DESMISTIFICANDO O SEGURO AERONÁUTICO: ENTENDA QUAIS SÃO AS COBERTURAS E QUAIS OS RISCOS EXCLUÍDOS

    Carlos Barbosa especialista em Direito Aeronáutico

    Carlos Barbosa é piloto de avião e advogado especialista em Direito Aeronáutico e Direito Internacional. Atuou como advogado de associações profissionais como a Associação Brasileira de Pilotos da Aviação Civil (ABRAPAC), Associação dos Aeronautas da Gol Linhas Aéreas (ASAGOL) e do Sindicato Nacional dos Aeronautas (SNA).

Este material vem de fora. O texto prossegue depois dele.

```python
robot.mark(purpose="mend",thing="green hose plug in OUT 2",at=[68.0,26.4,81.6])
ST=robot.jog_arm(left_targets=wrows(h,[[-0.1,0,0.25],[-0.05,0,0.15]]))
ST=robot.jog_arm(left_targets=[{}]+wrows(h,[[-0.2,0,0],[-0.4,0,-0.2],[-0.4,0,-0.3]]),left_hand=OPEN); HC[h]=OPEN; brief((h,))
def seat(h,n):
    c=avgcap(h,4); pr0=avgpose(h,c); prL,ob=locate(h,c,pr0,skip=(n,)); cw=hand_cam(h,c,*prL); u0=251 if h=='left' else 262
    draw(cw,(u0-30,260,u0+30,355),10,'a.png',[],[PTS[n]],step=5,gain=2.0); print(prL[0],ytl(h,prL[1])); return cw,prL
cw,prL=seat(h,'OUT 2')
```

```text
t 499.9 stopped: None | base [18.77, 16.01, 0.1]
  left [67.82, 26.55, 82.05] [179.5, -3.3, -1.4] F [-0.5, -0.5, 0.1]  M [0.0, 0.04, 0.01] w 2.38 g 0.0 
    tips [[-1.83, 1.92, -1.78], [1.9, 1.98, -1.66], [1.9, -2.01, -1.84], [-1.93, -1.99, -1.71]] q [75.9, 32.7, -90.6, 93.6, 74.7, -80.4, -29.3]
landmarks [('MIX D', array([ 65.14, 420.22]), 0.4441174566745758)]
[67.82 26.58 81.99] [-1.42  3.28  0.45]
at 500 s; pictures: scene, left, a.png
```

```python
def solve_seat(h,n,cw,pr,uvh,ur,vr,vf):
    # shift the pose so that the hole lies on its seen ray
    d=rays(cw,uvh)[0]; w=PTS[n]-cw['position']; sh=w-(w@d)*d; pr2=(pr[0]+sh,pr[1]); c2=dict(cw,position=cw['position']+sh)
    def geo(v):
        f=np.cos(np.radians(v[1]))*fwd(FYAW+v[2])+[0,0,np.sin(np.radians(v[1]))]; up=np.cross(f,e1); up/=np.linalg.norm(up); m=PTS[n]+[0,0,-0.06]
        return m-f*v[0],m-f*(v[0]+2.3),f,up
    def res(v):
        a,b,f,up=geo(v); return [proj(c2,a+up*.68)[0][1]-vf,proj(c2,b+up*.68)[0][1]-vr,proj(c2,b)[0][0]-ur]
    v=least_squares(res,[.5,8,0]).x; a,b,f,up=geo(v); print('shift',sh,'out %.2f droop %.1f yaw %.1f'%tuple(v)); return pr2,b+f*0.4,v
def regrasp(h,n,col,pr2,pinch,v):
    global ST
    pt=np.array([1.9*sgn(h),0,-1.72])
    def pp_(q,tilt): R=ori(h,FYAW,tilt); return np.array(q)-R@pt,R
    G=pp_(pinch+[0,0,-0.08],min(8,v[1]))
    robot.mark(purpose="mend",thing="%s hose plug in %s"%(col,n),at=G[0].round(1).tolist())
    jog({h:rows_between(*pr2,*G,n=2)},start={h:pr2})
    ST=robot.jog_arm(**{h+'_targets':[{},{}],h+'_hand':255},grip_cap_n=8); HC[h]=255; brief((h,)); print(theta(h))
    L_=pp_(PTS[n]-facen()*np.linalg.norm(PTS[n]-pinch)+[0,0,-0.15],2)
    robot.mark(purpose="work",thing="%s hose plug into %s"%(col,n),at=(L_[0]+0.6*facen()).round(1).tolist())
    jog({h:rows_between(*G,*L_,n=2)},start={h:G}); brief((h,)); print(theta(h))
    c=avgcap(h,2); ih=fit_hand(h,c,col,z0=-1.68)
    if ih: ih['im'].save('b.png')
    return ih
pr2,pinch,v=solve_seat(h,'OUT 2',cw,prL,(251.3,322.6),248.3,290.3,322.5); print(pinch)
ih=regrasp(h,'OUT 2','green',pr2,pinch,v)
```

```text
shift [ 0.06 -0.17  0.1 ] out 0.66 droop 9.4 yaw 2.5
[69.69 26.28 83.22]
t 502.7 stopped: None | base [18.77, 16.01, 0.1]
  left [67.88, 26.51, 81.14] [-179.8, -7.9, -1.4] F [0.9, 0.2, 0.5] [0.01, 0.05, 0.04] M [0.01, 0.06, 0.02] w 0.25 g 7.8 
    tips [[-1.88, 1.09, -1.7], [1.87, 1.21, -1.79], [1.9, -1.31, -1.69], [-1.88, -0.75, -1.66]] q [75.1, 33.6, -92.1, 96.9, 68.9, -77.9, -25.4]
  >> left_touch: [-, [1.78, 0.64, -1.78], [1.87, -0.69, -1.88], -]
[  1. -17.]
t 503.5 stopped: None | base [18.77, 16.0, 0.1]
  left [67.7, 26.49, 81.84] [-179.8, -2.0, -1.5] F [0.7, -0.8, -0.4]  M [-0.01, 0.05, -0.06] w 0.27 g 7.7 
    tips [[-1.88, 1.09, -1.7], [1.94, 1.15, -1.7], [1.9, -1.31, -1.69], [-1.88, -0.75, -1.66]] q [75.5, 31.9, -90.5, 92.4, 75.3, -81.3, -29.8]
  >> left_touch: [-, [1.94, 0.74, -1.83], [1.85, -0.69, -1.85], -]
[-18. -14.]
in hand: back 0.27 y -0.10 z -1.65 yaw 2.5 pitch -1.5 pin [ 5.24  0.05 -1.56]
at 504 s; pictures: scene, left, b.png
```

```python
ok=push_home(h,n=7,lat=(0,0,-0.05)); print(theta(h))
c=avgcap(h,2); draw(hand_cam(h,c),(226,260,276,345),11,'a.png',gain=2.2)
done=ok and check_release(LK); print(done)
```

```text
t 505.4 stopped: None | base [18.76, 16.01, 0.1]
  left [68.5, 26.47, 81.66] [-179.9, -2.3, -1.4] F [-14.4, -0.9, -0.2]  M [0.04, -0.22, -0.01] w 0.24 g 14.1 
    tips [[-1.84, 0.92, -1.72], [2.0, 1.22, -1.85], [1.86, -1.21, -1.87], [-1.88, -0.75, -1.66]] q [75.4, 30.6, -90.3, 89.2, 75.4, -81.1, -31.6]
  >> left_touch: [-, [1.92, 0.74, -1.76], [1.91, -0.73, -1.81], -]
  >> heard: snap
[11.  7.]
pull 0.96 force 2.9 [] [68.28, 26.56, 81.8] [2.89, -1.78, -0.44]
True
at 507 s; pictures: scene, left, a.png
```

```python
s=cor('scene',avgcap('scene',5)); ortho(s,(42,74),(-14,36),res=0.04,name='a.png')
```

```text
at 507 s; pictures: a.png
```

Atualmente é sócio do escritório Carlos Barbosa Advogados, é membro efetivo da Academia Brasileira de Direito Aeronáutico (ABDA) e da Comissão de Direito Aeronáutico da OAB/SP, além de colunista, palestrante e escritor sobre o assunto.

     

    DESMISTIFICANDO O SEGURO AERONÁUTICO: ENTENDA QUAIS SÃO AS COBERTURAS E QUAIS OS RISCOS EXCLUÍDOS

    O mercado aéreo brasileiro consolidou se como o segundo maior mercado em aviação geral do mundo, mantendo-se atrás, apenas dos Estados Unidos. De acordo com dados da Associação Brasileira de Aviação Geral (Abag), mesmo com a recente queda de vendas de aeronaves, a frota da aviação geral brasileira cresceu 1,1% entre 2014 e 2015, subindo de 15.120 para 15.290 unidades, considerando jatos, helicópteros, entre outros.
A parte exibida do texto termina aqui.